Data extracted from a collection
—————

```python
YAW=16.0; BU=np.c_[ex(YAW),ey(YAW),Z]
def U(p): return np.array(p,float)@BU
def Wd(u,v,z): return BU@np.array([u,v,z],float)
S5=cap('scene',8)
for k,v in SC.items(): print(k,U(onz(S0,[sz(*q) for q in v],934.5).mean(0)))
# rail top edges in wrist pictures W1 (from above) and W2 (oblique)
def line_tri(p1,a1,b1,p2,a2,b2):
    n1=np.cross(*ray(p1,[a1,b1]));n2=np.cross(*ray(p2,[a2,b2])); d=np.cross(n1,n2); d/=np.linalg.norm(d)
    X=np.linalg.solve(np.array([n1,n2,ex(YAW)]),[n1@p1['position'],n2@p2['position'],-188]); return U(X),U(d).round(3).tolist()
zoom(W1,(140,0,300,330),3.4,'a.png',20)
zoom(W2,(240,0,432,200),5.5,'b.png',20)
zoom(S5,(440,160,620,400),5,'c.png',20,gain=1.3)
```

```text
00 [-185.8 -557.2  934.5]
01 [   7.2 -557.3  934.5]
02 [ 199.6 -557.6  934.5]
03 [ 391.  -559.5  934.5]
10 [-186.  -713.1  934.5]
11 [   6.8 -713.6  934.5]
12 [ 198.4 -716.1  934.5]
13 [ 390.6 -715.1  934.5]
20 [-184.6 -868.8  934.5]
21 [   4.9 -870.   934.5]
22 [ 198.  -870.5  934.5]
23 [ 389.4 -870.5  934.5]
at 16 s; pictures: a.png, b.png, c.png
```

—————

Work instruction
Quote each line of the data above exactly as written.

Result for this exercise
```python
YAW=16.0; BU=np.c_[ex(YAW),ey(YAW),Z]
def U(p): return np.array(p,float)@BU
def Wd(u,v,z): return BU@np.array([u,v,z],float)
S5=cap('scene',8)
for k,v in SC.items(): print(k,U(onz(S0,[sz(*q) for q in v],934.5).mean(0)))
# rail top edges in wrist pictures W1 (from above) and W2 (oblique)
def line_tri(p1,a1,b1,p2,a2,b2):
    n1=np.cross(*ray(p1,[a1,b1]));n2=np.cross(*ray(p2,[a2,b2])); d=np.cross(n1,n2); d/=np.linalg.norm(d)
    X=np.linalg.solve(np.array([n1,n2,ex(YAW)]),[n1@p1['position'],n2@p2['position'],-188]); return U(X),U(d).round(3).tolist()
zoom(W1,(140,0,300,330),3.4,'a.png',20)
zoom(W2,(240,0,432,200),5.5,'b.png',20)
zoom(S5,(440,160,620,400),5,'c.png',20,gain=1.3)
```

```text
00 [-185.8 -557.2  934.5]
01 [   7.2 -557.3  934.5]
02 [ 199.6 -557.6  934.5]
03 [ 391.  -559.5  934.5]
10 [-186.  -713.1  934.5]
11 [   6.8 -713.6  934.5]
12 [ 198.4 -716.1  934.5]
13 [ 390.6 -715.1  934.5]
20 [-184.6 -868.8  934.5]
21 [   4.9 -870.   934.5]
22 [ 198.  -870.5  934.5]
23 [ 389.4 -870.5  934.5]
at 16 s; pictures: a.png, b.png, c.png
```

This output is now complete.